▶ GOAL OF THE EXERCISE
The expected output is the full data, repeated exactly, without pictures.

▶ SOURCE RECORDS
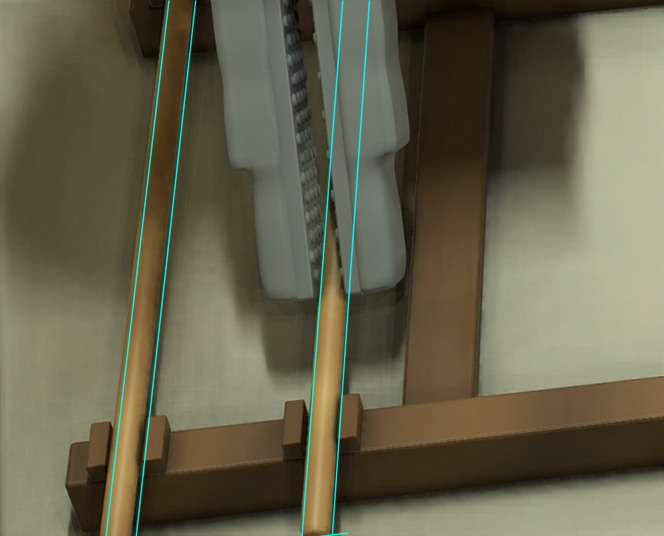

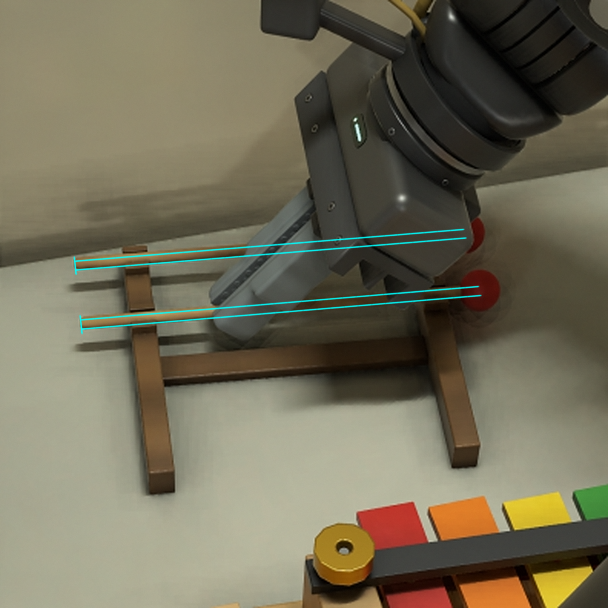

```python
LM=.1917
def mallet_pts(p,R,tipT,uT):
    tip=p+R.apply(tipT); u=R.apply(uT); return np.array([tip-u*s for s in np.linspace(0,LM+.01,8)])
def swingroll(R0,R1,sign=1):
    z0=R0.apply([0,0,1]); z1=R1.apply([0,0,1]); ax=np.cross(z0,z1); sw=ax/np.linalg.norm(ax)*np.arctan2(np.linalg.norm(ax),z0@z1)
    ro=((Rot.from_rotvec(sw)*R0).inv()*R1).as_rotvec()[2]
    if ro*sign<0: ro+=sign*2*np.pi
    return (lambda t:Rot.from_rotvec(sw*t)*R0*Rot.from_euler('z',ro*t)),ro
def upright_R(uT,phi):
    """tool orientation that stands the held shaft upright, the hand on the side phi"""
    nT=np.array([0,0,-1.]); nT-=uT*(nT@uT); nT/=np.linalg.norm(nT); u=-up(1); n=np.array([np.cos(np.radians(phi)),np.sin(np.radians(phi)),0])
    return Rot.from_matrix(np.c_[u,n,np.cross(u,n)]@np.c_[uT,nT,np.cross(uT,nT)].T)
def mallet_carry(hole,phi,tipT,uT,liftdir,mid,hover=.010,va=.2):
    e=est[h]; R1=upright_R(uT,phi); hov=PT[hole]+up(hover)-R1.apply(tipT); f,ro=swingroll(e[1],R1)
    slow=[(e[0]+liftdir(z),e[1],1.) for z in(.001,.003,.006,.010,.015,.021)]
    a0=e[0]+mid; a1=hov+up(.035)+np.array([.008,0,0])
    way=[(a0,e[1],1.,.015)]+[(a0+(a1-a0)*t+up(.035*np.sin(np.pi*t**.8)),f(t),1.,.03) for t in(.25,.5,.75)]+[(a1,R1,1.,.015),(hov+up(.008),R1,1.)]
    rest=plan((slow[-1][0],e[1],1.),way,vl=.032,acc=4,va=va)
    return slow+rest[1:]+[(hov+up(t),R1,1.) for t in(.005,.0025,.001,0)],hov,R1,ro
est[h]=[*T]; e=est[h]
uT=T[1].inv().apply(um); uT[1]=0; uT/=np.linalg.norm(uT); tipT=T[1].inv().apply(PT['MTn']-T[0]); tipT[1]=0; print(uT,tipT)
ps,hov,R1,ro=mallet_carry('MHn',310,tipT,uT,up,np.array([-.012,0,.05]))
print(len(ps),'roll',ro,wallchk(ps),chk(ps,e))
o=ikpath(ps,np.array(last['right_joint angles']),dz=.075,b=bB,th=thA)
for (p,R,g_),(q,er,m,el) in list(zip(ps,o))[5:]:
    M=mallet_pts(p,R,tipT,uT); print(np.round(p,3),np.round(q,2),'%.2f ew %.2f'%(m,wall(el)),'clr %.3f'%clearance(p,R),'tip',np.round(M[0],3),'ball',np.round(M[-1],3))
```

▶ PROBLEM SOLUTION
```python
LM=.1917
def mallet_pts(p,R,tipT,uT):
    tip=p+R.apply(tipT); u=R.apply(uT); return np.array([tip-u*s for s in np.linspace(0,LM+.01,8)])
def swingroll(R0,R1,sign=1):
    z0=R0.apply([0,0,1]); z1=R1.apply([0,0,1]); ax=np.cross(z0,z1); sw=ax/np.linalg.norm(ax)*np.arctan2(np.linalg.norm(ax),z0@z1)
    ro=((Rot.from_rotvec(sw)*R0).inv()*R1).as_rotvec()[2]
    if ro*sign<0: ro+=sign*2*np.pi
    return (lambda t:Rot.from_rotvec(sw*t)*R0*Rot.from_euler('z',ro*t)),ro
def upright_R(uT,phi):
    """tool orientation that stands the held shaft upright, the hand on the side phi"""
    nT=np.array([0,0,-1.]); nT-=uT*(nT@uT); nT/=np.linalg.norm(nT); u=-up(1); n=np.array([np.cos(np.radians(phi)),np.sin(np.radians(phi)),0])
    return Rot.from_matrix(np.c_[u,n,np.cross(u,n)]@np.c_[uT,nT,np.cross(uT,nT)].T)
def mallet_carry(hole,phi,tipT,uT,liftdir,mid,hover=.010,va=.2):
    e=est[h]; R1=upright_R(uT,phi); hov=PT[hole]+up(hover)-R1.apply(tipT); f,ro=swingroll(e[1],R1)
    slow=[(e[0]+liftdir(z),e[1],1.) for z in(.001,.003,.006,.010,.015,.021)]
    a0=e[0]+mid; a1=hov+up(.035)+np.array([.008,0,0])
    way=[(a0,e[1],1.,.015)]+[(a0+(a1-a0)*t+up(.035*np.sin(np.pi*t**.8)),f(t),1.,.03) for t in(.25,.5,.75)]+[(a1,R1,1.,.015),(hov+up(.008),R1,1.)]
    rest=plan((slow[-1][0],e[1],1.),way,vl=.032,acc=4,va=va)
    return slow+rest[1:]+[(hov+up(t),R1,1.) for t in(.005,.0025,.001,0)],hov,R1,ro
est[h]=[*T]; e=est[h]
uT=T[1].inv().apply(um); uT[1]=0; uT/=np.linalg.norm(uT); tipT=T[1].inv().apply(PT['MTn']-T[0]); tipT[1]=0; print(uT,tipT)
ps,hov,R1,ro=mallet_carry('MHn',310,tipT,uT,up,np.array([-.012,0,.05]))
print(len(ps),'roll',ro,wallchk(ps),chk(ps,e))
o=ikpath(ps,np.array(last['right_joint angles']),dz=.075,b=bB,th=thA)
for (p,R,g_),(q,er,m,el) in list(zip(ps,o))[5:]:
    M=mallet_pts(p,R,tipT,uT); print(np.round(p,3),np.round(q,2),'%.2f ew %.2f'%(m,wall(el)),'clr %.3f'%clearance(p,R),'tip',np.round(M[0],3),'ball',np.round(M[-1],3))
```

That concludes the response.